Bicycle Racing in South Korea: Interview with Daniel Marquardt of Watts Racing

Today I sat down with my friend Daniel to discuss amateur racing in South Korea. Danny is the team leader for Watts Racing, which currently holds the yellow jersey for the MCT racing series. Danny is currently ranked in the top ten and is last year’s winner of the Tour De Korea.

Cycling South Korea: What are the racing options for amateurs in South Korea?

Daniel: There is recreational road racing that is based on course times, and then there is competitive road racing, like what I do, the MCT series that is based on where a rider finishes in the pack. In that way, MCT is much more competitive, because it’s about being at the front. And then there is the King of Track criterium each year also, which is individual or team.

CSK: In Gran Fondos and other such rides, for a certain group of people it is about finishing first, so is there prize money involved even though they aren’t races proper?

Daniel: Occasionally, yes. For example, the Seorak Gran Fondo is on the World Gran Fondo calendar, so if you win that you earn points. You can then accrue points at other gran fondos that are on the world calendar and compete to win the world gran fondo series. In some gran fondos in Korea you can win prizes like a new bike or a helmet. Or, for example, the Hwacheon gran fondo, since it is an area famous for its rice, the winner gets bags of rice. I once won a ride and got three human sized bags of hot peppers, which I sold to some old women for $250.

CSK: For events like gran fondos and rallies you can sign up as an individual, but what about for MCT? Must you be a member of a team or can you do it as a solo rider?

Daniel: MCT has two categories. There is the DMZ League and Special League. For the DMZ League you can register as an individual or team. A team has to have at least three riders. For the Special League you must be a member of a team and the team must be qualified to race in S-League, meaning the team must have a certain number of points from the previous year which can be earned through the DMZ League or in S-Leauge to maintain its qualification. 

CSK: And there are six MCT races each year?

Daniel: Yes, there are six one-day races and a final four day stage race called the Tour De Korea for the S-League. For DMZ its six one-day races and then a three day stage race called Tour de DMZ. 

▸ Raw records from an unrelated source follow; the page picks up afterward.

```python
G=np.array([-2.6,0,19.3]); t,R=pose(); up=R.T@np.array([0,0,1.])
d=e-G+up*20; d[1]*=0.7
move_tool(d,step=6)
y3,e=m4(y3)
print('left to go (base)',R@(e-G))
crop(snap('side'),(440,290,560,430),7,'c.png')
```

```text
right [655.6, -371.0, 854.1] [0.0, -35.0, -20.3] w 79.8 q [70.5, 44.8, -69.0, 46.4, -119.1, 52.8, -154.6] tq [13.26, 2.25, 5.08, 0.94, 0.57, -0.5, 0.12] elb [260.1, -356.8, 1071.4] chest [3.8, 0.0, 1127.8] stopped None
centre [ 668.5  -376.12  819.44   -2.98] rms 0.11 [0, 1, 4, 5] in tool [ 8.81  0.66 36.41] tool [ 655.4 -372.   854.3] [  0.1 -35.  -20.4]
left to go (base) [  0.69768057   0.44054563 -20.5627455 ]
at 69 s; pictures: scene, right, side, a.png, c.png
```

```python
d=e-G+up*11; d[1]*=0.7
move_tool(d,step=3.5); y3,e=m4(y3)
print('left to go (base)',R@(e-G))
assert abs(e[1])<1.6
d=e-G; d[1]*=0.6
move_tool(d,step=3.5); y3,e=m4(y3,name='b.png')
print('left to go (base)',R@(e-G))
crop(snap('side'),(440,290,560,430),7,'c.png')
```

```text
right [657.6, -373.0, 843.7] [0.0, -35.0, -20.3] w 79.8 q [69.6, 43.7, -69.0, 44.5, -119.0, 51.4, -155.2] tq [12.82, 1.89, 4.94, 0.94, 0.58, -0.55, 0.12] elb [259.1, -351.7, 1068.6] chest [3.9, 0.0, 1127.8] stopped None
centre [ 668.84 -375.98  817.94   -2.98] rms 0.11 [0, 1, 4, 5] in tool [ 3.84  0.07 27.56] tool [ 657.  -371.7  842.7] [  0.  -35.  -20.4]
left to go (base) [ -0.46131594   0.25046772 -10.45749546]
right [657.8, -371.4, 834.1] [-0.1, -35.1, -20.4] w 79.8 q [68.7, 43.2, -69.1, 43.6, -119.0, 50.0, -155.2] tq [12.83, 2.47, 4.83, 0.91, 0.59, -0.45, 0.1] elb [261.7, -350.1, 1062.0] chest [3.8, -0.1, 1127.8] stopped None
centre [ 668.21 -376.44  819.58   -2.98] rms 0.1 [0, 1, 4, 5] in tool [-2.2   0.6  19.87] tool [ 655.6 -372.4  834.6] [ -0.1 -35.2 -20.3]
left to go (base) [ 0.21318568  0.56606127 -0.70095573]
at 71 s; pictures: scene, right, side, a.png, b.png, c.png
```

CSK: What are the one-day races generally like? What are courses like? How long are they? Etc.

Daniel: For DMZ each race is one fewer lap than the S-League races, so they are generally 55km on average. For S-League they are 75km on average. The course type varies from flat to hilly.

CSK: What kind of pace are we talking about in these races?

Daniel: In S-League the average for the year for all courses is probably between 39 and 42kph. DMZ is usually about 2kph slower. DMZ is definitely pretty quick still. There are a lot of strong riders in the DMZ League who just haven’t found the right team or are just building their team up to join S-League.

CSK: Last week at the Naju race there were a lot of crashes, including some for members from your team. What would you say are the causes of these crashes and what should people be aware of in terms of risks in doing MCT?

Daniel: Especially in the DMZ League there are a lot of inexperienced riders, a lot of new riders. That’s something to be aware of. You can identify them pretty easily based on how they ride in a pack. And those are the riders you should stay away from, especially on fast courses like last week’s.

Naju is all flat. The average speed in S-League was 44kph. In most courses there are hills involved that split the pack and stretch it out. Overall it’s not a dangerous series, but there is the Naju race that pretty much has all of the year’s crashes. But, again, overall MCT isn’t too risky.

CSK: If someone wants to get involved, what are the fees and what is the registration process?

Daniel: First, get a license. You have to sign up in January for insurance and sign other liability documents. You pay a 130,000 KRW fee. After that each individual race has a registration period. For DMZ it’s a competitive registration process because there is a limit of 350 riders, but 450 or more are trying to register. Registration is open only for a week, but most people register on Monday at 2:00pm immediately after registration begins. And the fee is 40,000 KRW per race.

CSK: What about age and gender?

Daniel: The age range starts from 18, which is the youngest allowed. The oldest current racer I believe is 64 years old, and he is the leader of his age category even though he’s the eldest in the category. Unless there is a big climb, he stays with the pack throughout. He’s a former Elite [National Pro] Champion in Korea in track and road cycling. He’s still super strong.

Women also compete in MCT in both leagues. They ride with the men but have their own set of rankings. So there is a top three after each race for men and for women. However, because there are cutoffs during the race and not a lot of female riders, sometimes there aren’t any female finishers. 

CSK: Anything else you’d say about racing in Korea?

Daniel: Just that the racing in the MCT series is really well-organized. It feels like being in a pro race. There are sponsors. There are lead vehicles and follow vehicles. Police are hired to marshal riders through the course. Ambulances are always on the scene just in case. And at the end of the series are the two tours, which are run like miniature Tour De Frances. There are motorcycle cameras. It’s televised on Cycle TV, or SL TV, and there are announcers for the race and a board showing the placement of each rider. And this is for an amateur race! I don’t think that happens anywhere else in the world, which really speaks to the organization of the series.